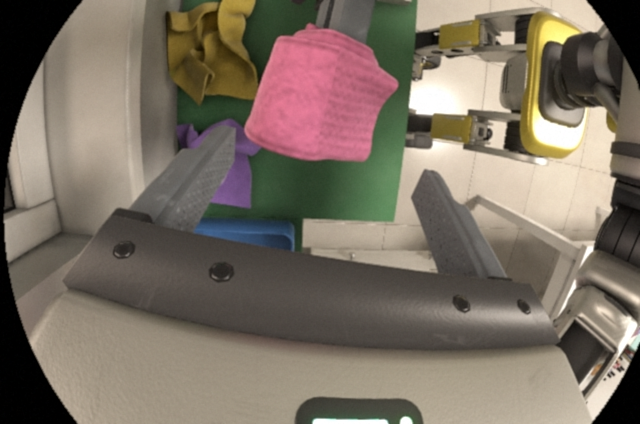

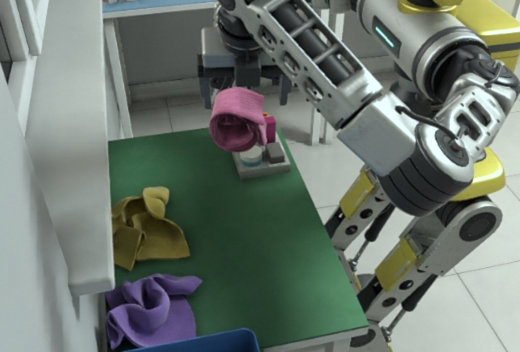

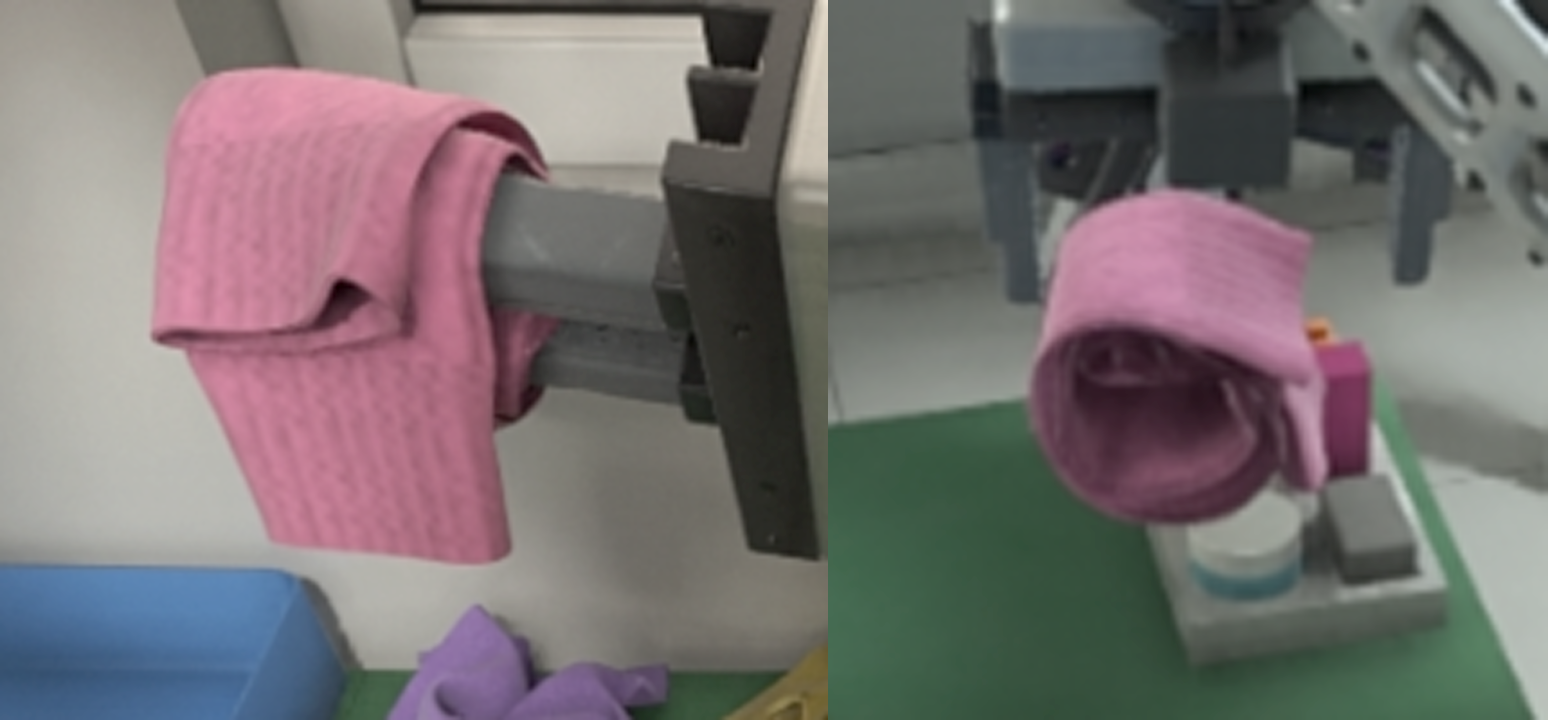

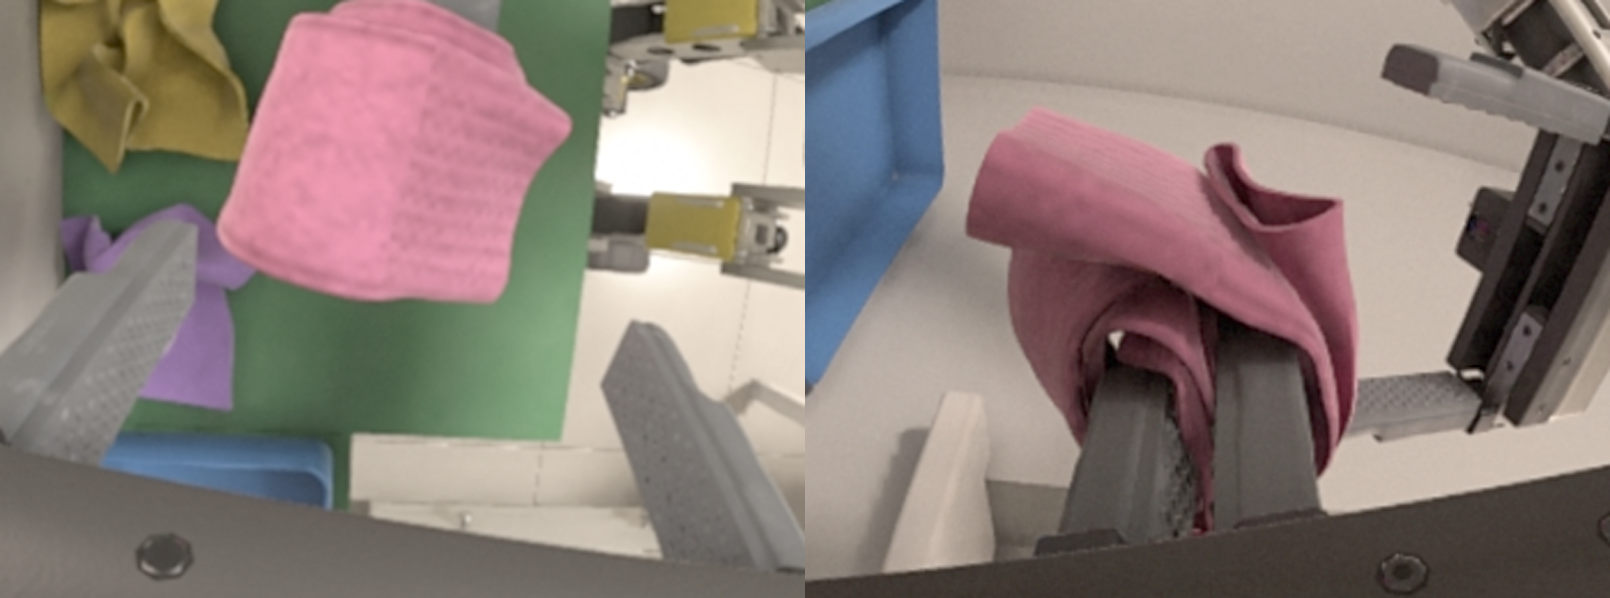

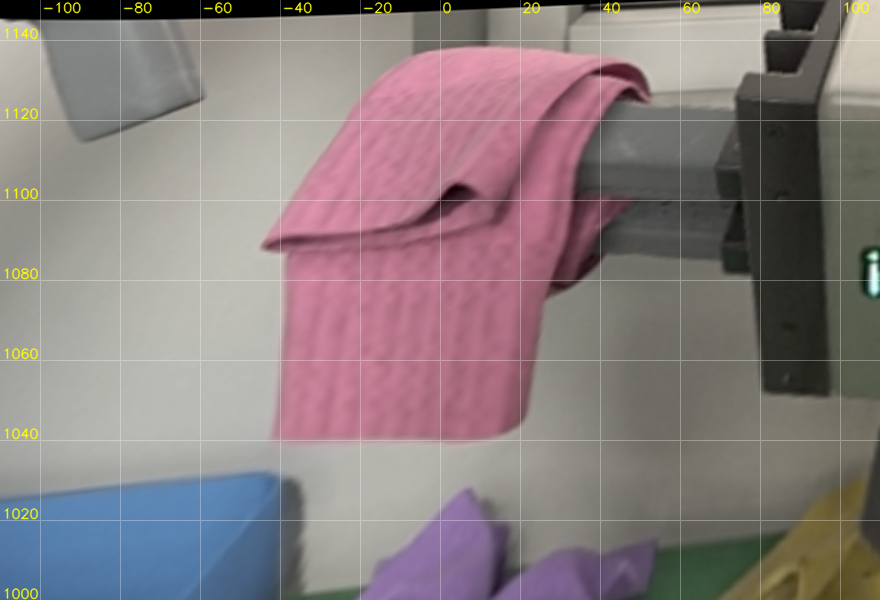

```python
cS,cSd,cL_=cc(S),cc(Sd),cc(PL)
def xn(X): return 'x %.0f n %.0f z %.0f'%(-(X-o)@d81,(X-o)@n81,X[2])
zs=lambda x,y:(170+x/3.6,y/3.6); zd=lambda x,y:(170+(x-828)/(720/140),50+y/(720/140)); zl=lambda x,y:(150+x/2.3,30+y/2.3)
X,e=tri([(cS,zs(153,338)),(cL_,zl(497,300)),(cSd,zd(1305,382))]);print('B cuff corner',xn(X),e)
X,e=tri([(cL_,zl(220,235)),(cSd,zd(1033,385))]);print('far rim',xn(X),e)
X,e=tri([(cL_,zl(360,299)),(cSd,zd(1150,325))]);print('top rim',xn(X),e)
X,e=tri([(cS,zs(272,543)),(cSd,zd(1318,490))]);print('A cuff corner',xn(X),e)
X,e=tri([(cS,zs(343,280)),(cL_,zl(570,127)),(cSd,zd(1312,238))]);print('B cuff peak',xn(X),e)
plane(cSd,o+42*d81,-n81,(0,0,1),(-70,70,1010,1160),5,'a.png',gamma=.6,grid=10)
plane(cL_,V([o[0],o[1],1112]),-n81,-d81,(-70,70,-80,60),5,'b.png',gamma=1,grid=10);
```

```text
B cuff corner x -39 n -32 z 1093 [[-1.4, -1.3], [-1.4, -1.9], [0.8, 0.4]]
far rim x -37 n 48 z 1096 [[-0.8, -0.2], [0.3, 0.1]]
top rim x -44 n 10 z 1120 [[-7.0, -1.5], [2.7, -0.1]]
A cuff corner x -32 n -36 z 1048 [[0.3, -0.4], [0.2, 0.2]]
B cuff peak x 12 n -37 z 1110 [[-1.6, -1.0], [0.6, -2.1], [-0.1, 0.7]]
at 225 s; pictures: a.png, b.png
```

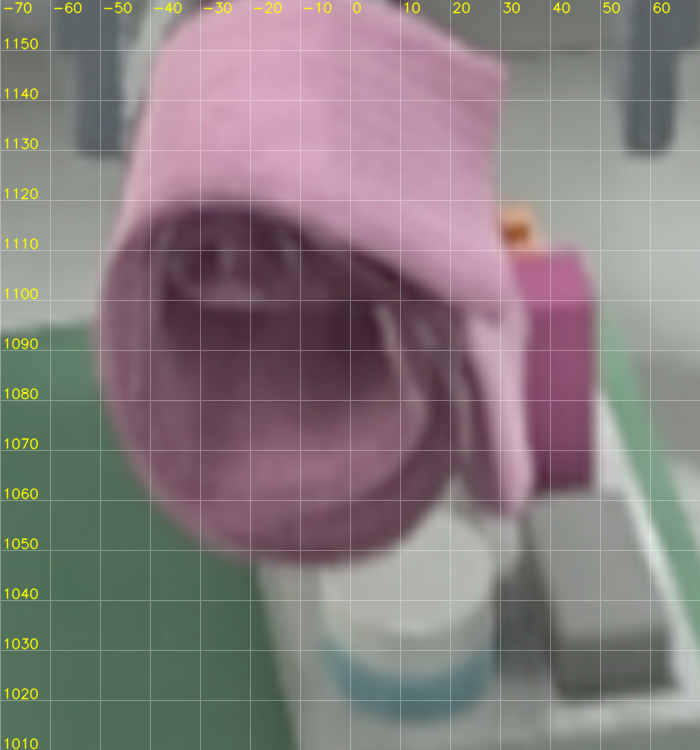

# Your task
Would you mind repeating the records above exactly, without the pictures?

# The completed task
```python
cS,cSd,cL_=cc(S),cc(Sd),cc(PL)
def xn(X): return 'x %.0f n %.0f z %.0f'%(-(X-o)@d81,(X-o)@n81,X[2])
zs=lambda x,y:(170+x/3.6,y/3.6); zd=lambda x,y:(170+(x-828)/(720/140),50+y/(720/140)); zl=lambda x,y:(150+x/2.3,30+y/2.3)
X,e=tri([(cS,zs(153,338)),(cL_,zl(497,300)),(cSd,zd(1305,382))]);print('B cuff corner',xn(X),e)
X,e=tri([(cL_,zl(220,235)),(cSd,zd(1033,385))]);print('far rim',xn(X),e)
X,e=tri([(cL_,zl(360,299)),(cSd,zd(1150,325))]);print('top rim',xn(X),e)
X,e=tri([(cS,zs(272,543)),(cSd,zd(1318,490))]);print('A cuff corner',xn(X),e)
X,e=tri([(cS,zs(343,280)),(cL_,zl(570,127)),(cSd,zd(1312,238))]);print('B cuff peak',xn(X),e)
plane(cSd,o+42*d81,-n81,(0,0,1),(-70,70,1010,1160),5,'a.png',gamma=.6,grid=10)
plane(cL_,V([o[0],o[1],1112]),-n81,-d81,(-70,70,-80,60),5,'b.png',gamma=1,grid=10);
```

```text
B cuff corner x -39 n -32 z 1093 [[-1.4, -1.3], [-1.4, -1.9], [0.8, 0.4]]
far rim x -37 n 48 z 1096 [[-0.8, -0.2], [0.3, 0.1]]
top rim x -44 n 10 z 1120 [[-7.0, -1.5], [2.7, -0.1]]
A cuff corner x -32 n -36 z 1048 [[0.3, -0.4], [0.2, 0.2]]
B cuff peak x 12 n -37 z 1110 [[-1.6, -1.0], [0.6, -2.1], [-0.1, 0.7]]
at 225 s; pictures: a.png, b.png
```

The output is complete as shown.